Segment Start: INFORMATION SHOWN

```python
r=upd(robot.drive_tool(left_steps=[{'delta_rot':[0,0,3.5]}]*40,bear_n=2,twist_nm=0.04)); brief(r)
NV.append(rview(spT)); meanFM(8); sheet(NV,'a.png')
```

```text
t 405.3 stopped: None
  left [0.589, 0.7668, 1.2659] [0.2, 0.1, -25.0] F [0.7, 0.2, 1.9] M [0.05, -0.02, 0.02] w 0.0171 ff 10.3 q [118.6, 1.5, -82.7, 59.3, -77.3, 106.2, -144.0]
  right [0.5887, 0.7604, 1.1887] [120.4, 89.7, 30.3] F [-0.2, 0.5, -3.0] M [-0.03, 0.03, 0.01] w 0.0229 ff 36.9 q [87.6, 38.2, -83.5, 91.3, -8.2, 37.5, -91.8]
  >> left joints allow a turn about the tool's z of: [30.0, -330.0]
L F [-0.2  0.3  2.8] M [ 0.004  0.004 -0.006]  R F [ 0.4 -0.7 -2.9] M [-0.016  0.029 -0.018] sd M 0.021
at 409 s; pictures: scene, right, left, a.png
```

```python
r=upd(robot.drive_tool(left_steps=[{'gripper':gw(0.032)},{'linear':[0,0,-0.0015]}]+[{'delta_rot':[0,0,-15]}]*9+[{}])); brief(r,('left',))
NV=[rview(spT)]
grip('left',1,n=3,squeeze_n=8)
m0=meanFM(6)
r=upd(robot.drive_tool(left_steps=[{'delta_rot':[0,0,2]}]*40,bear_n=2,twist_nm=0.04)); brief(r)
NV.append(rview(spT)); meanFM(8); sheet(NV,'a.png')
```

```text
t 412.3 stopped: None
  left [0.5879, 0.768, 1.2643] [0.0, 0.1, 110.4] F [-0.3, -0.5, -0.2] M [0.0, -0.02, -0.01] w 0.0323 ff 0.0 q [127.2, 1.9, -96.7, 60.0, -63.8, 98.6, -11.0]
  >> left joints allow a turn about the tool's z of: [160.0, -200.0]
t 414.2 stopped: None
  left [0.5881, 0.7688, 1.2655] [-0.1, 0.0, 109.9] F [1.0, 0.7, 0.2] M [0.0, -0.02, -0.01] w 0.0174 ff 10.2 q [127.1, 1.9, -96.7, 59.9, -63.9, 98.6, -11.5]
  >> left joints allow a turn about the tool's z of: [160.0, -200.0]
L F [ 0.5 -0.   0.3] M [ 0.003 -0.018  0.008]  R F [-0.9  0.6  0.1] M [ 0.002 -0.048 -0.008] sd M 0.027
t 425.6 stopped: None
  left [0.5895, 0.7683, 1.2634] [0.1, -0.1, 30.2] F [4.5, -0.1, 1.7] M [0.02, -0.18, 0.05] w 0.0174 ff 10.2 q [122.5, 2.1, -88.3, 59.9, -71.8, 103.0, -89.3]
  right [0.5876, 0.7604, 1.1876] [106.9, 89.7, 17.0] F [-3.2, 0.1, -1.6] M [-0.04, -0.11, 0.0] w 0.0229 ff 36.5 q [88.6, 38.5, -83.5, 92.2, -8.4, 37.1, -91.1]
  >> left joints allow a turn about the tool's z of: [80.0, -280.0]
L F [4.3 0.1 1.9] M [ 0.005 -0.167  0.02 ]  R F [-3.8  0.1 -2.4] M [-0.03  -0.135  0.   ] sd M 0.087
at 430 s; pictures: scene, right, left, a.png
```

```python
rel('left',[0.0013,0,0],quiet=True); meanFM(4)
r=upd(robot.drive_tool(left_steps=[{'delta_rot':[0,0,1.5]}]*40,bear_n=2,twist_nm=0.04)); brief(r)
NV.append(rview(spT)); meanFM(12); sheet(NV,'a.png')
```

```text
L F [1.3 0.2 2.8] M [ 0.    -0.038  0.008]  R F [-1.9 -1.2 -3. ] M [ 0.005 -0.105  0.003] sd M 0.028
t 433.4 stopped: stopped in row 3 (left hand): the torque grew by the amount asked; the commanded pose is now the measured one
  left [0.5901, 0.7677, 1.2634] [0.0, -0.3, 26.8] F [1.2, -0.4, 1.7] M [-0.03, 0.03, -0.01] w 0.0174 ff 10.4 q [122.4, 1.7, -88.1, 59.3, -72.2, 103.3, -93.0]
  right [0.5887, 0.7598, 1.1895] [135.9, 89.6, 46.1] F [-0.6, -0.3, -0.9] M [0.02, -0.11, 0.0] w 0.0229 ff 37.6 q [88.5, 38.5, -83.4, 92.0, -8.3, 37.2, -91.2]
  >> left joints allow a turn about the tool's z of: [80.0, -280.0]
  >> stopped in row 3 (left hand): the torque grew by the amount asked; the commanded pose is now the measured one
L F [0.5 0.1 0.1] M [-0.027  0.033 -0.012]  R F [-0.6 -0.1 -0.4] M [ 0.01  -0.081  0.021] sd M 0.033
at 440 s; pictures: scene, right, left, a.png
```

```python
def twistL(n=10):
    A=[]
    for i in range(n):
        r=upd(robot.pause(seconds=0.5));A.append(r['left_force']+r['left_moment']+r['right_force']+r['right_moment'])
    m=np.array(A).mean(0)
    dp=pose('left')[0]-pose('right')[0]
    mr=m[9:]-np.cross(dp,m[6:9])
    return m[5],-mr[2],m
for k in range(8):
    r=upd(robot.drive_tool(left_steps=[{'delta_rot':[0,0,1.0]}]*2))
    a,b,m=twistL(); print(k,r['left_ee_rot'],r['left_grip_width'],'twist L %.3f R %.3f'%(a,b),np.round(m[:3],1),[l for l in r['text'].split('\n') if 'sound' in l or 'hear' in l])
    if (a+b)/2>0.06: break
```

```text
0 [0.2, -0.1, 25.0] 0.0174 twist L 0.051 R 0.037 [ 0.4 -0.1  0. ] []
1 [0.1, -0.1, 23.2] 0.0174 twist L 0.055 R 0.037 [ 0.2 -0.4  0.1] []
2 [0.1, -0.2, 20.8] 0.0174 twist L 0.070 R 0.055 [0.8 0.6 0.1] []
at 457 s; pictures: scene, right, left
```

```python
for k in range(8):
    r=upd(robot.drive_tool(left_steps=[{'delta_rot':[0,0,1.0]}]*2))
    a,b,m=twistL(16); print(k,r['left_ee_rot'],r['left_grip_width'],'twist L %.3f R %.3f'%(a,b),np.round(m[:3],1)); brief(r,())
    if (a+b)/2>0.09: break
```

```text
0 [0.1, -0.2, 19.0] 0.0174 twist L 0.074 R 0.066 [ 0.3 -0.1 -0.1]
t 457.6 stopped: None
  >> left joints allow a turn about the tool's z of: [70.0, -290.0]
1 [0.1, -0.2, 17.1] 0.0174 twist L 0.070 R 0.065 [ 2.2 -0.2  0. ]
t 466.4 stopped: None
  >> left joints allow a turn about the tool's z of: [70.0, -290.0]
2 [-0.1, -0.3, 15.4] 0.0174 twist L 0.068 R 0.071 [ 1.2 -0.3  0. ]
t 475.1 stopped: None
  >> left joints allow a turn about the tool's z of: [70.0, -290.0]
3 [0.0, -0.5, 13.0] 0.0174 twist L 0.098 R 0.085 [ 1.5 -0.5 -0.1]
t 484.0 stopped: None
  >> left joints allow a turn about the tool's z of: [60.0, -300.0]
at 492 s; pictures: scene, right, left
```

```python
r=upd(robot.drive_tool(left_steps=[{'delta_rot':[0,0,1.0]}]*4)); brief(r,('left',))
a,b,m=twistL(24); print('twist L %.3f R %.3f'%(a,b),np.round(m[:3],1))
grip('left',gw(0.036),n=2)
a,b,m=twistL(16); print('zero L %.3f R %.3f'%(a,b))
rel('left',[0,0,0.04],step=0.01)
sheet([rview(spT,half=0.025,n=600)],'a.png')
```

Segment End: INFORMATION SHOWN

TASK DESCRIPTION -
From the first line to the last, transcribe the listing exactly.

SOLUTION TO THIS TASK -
```python
r=upd(robot.drive_tool(left_steps=[{'delta_rot':[0,0,3.5]}]*40,bear_n=2,twist_nm=0.04)); brief(r)
NV.append(rview(spT)); meanFM(8); sheet(NV,'a.png')
```

```text
t 405.3 stopped: None
  left [0.589, 0.7668, 1.2659] [0.2, 0.1, -25.0] F [0.7, 0.2, 1.9] M [0.05, -0.02, 0.02] w 0.0171 ff 10.3 q [118.6, 1.5, -82.7, 59.3, -77.3, 106.2, -144.0]
  right [0.5887, 0.7604, 1.1887] [120.4, 89.7, 30.3] F [-0.2, 0.5, -3.0] M [-0.03, 0.03, 0.01] w 0.0229 ff 36.9 q [87.6, 38.2, -83.5, 91.3, -8.2, 37.5, -91.8]
  >> left joints allow a turn about the tool's z of: [30.0, -330.0]
L F [-0.2  0.3  2.8] M [ 0.004  0.004 -0.006]  R F [ 0.4 -0.7 -2.9] M [-0.016  0.029 -0.018] sd M 0.021
at 409 s; pictures: scene, right, left, a.png
```

```python
r=upd(robot.drive_tool(left_steps=[{'gripper':gw(0.032)},{'linear':[0,0,-0.0015]}]+[{'delta_rot':[0,0,-15]}]*9+[{}])); brief(r,('left',))
NV=[rview(spT)]
grip('left',1,n=3,squeeze_n=8)
m0=meanFM(6)
r=upd(robot.drive_tool(left_steps=[{'delta_rot':[0,0,2]}]*40,bear_n=2,twist_nm=0.04)); brief(r)
NV.append(rview(spT)); meanFM(8); sheet(NV,'a.png')
```

```text
t 412.3 stopped: None
  left [0.5879, 0.768, 1.2643] [0.0, 0.1, 110.4] F [-0.3, -0.5, -0.2] M [0.0, -0.02, -0.01] w 0.0323 ff 0.0 q [127.2, 1.9, -96.7, 60.0, -63.8, 98.6, -11.0]
  >> left joints allow a turn about the tool's z of: [160.0, -200.0]
t 414.2 stopped: None
  left [0.5881, 0.7688, 1.2655] [-0.1, 0.0, 109.9] F [1.0, 0.7, 0.2] M [0.0, -0.02, -0.01] w 0.0174 ff 10.2 q [127.1, 1.9, -96.7, 59.9, -63.9, 98.6, -11.5]
  >> left joints allow a turn about the tool's z of: [160.0, -200.0]
L F [ 0.5 -0.   0.3] M [ 0.003 -0.018  0.008]  R F [-0.9  0.6  0.1] M [ 0.002 -0.048 -0.008] sd M 0.027
t 425.6 stopped: None
  left [0.5895, 0.7683, 1.2634] [0.1, -0.1, 30.2] F [4.5, -0.1, 1.7] M [0.02, -0.18, 0.05] w 0.0174 ff 10.2 q [122.5, 2.1, -88.3, 59.9, -71.8, 103.0, -89.3]
  right [0.5876, 0.7604, 1.1876] [106.9, 89.7, 17.0] F [-3.2, 0.1, -1.6] M [-0.04, -0.11, 0.0] w 0.0229 ff 36.5 q [88.6, 38.5, -83.5, 92.2, -8.4, 37.1, -91.1]
  >> left joints allow a turn about the tool's z of: [80.0, -280.0]
L F [4.3 0.1 1.9] M [ 0.005 -0.167  0.02 ]  R F [-3.8  0.1 -2.4] M [-0.03  -0.135  0.   ] sd M 0.087
at 430 s; pictures: scene, right, left, a.png
```

```python
rel('left',[0.0013,0,0],quiet=True); meanFM(4)
r=upd(robot.drive_tool(left_steps=[{'delta_rot':[0,0,1.5]}]*40,bear_n=2,twist_nm=0.04)); brief(r)
NV.append(rview(spT)); meanFM(12); sheet(NV,'a.png')
```

```text
L F [1.3 0.2 2.8] M [ 0.    -0.038  0.008]  R F [-1.9 -1.2 -3. ] M [ 0.005 -0.105  0.003] sd M 0.028
t 433.4 stopped: stopped in row 3 (left hand): the torque grew by the amount asked; the commanded pose is now the measured one
  left [0.5901, 0.7677, 1.2634] [0.0, -0.3, 26.8] F [1.2, -0.4, 1.7] M [-0.03, 0.03, -0.01] w 0.0174 ff 10.4 q [122.4, 1.7, -88.1, 59.3, -72.2, 103.3, -93.0]
  right [0.5887, 0.7598, 1.1895] [135.9, 89.6, 46.1] F [-0.6, -0.3, -0.9] M [0.02, -0.11, 0.0] w 0.0229 ff 37.6 q [88.5, 38.5, -83.4, 92.0, -8.3, 37.2, -91.2]
  >> left joints allow a turn about the tool's z of: [80.0, -280.0]
  >> stopped in row 3 (left hand): the torque grew by the amount asked; the commanded pose is now the measured one
L F [0.5 0.1 0.1] M [-0.027  0.033 -0.012]  R F [-0.6 -0.1 -0.4] M [ 0.01  -0.081  0.021] sd M 0.033
at 440 s; pictures: scene, right, left, a.png
```

```python
def twistL(n=10):
    A=[]
    for i in range(n):
        r=upd(robot.pause(seconds=0.5));A.append(r['left_force']+r['left_moment']+r['right_force']+r['right_moment'])
    m=np.array(A).mean(0)
    dp=pose('left')[0]-pose('right')[0]
    mr=m[9:]-np.cross(dp,m[6:9])
    return m[5],-mr[2],m
for k in range(8):
    r=upd(robot.drive_tool(left_steps=[{'delta_rot':[0,0,1.0]}]*2))
    a,b,m=twistL(); print(k,r['left_ee_rot'],r['left_grip_width'],'twist L %.3f R %.3f'%(a,b),np.round(m[:3],1),[l for l in r['text'].split('\n') if 'sound' in l or 'hear' in l])
    if (a+b)/2>0.06: break
```

```text
0 [0.2, -0.1, 25.0] 0.0174 twist L 0.051 R 0.037 [ 0.4 -0.1  0. ] []
1 [0.1, -0.1, 23.2] 0.0174 twist L 0.055 R 0.037 [ 0.2 -0.4  0.1] []
2 [0.1, -0.2, 20.8] 0.0174 twist L 0.070 R 0.055 [0.8 0.6 0.1] []
at 457 s; pictures: scene, right, left
```

```python
for k in range(8):
    r=upd(robot.drive_tool(left_steps=[{'delta_rot':[0,0,1.0]}]*2))
    a,b,m=twistL(16); print(k,r['left_ee_rot'],r['left_grip_width'],'twist L %.3f R %.3f'%(a,b),np.round(m[:3],1)); brief(r,())
    if (a+b)/2>0.09: break
```

```text
0 [0.1, -0.2, 19.0] 0.0174 twist L 0.074 R 0.066 [ 0.3 -0.1 -0.1]
t 457.6 stopped: None
  >> left joints allow a turn about the tool's z of: [70.0, -290.0]
1 [0.1, -0.2, 17.1] 0.0174 twist L 0.070 R 0.065 [ 2.2 -0.2  0. ]
t 466.4 stopped: None
  >> left joints allow a turn about the tool's z of: [70.0, -290.0]
2 [-0.1, -0.3, 15.4] 0.0174 twist L 0.068 R 0.071 [ 1.2 -0.3  0. ]
t 475.1 stopped: None
  >> left joints allow a turn about the tool's z of: [70.0, -290.0]
3 [0.0, -0.5, 13.0] 0.0174 twist L 0.098 R 0.085 [ 1.5 -0.5 -0.1]
t 484.0 stopped: None
  >> left joints allow a turn about the tool's z of: [60.0, -300.0]
at 492 s; pictures: scene, right, left
```

```python
r=upd(robot.drive_tool(left_steps=[{'delta_rot':[0,0,1.0]}]*4)); brief(r,('left',))
a,b,m=twistL(24); print('twist L %.3f R %.3f'%(a,b),np.round(m[:3],1))
grip('left',gw(0.036),n=2)
a,b,m=twistL(16); print('zero L %.3f R %.3f'%(a,b))
rel('left',[0,0,0.04],step=0.01)
sheet([rview(spT,half=0.025,n=600)],'a.png')
```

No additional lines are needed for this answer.